Laboratory of Biomedical Imaging and Signal Processing, The University of Hong Kong, Hong Kong SAR, China.
Department of Electrical and Electronic Engineering, The University of Hong Kong, Hong Kong SAR, China.
Magn Reson Med. 2023 Aug;90(2):502-519. doi: 10.1002/mrm.29658. Epub 2023 Apr 3.
To develop a robust parallel imaging reconstruction method using spatial nulling maps (SNMs).

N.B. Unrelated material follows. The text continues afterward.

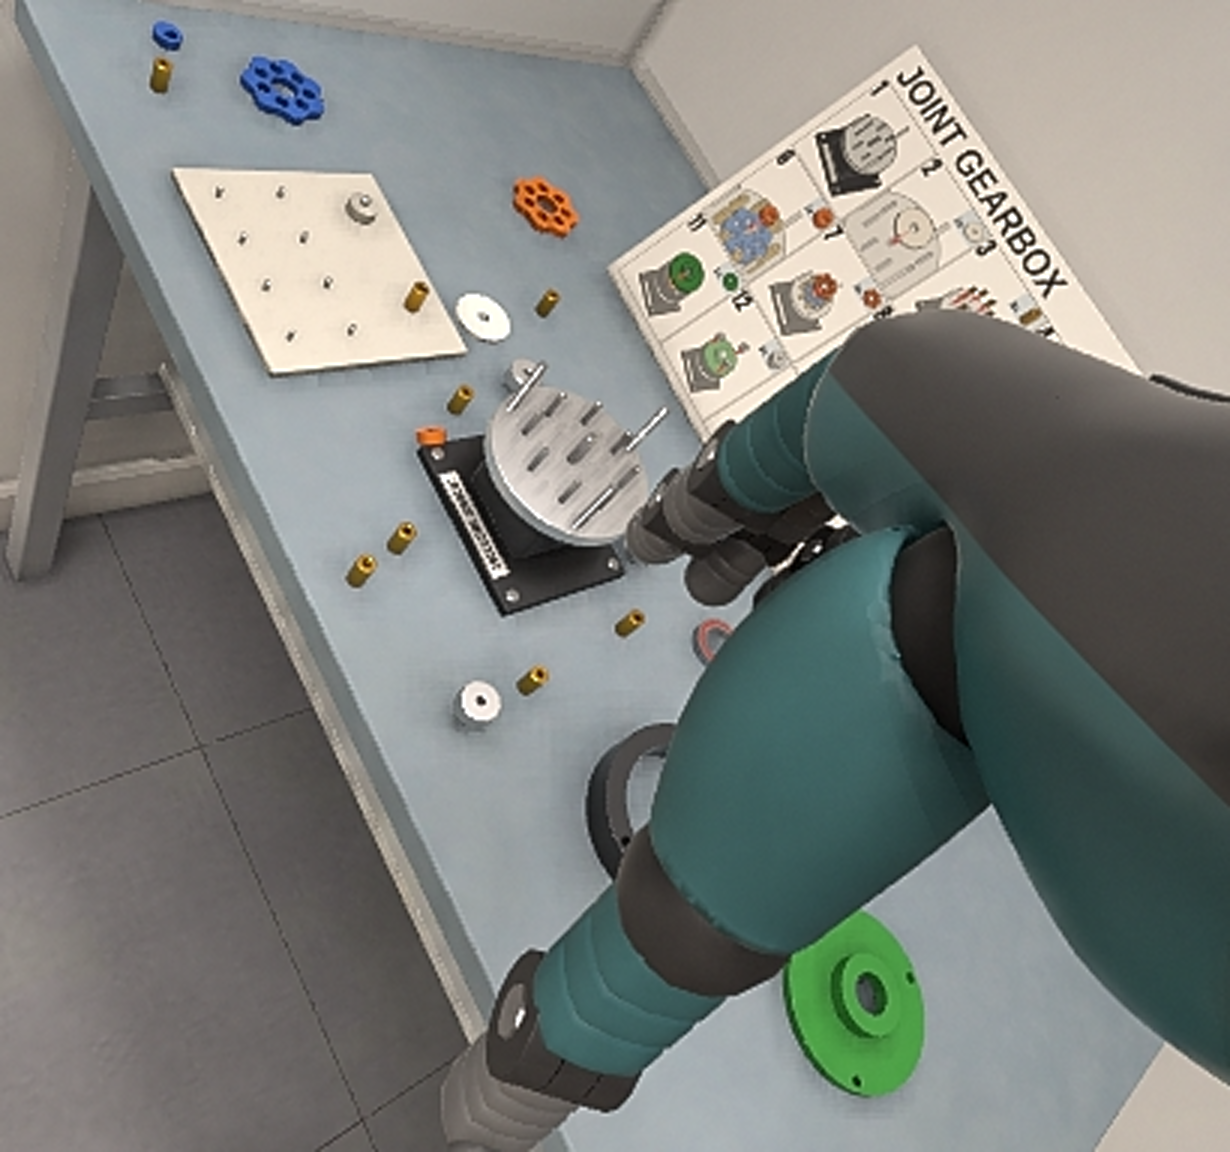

Parallel reconstruction using null operations (PRUNO) is a k-space reconstruction method where a k-space nulling system is derived using null-subspace bases of the calibration matrix. ESPIRiT reconstruction extends the PRUNO subspace concept by exploiting the linear relationship between signal-subspace bases and spatial coil sensitivity characteristics, yielding a hybrid-domain approach. Yet it requires empirical eigenvalue thresholding to mask the coil sensitivity information and is sensitive to signal- and null-subspace division. In this study, we combine the concepts of null-subspace PRUNO and hybrid-domain ESPIRiT to provide a more robust reconstruction method that extracts null-subspace bases of calibration matrix to calculate image-domain SNMs. Multi-channel images are reconstructed by solving an image-domain nulling system formed by SNMs that contain both coil sensitivity and finite image support information, therefore, circumventing the masking-related procedure. The proposed method was evaluated with multi-channel 2D brain and knee data and compared to ESPIRiT.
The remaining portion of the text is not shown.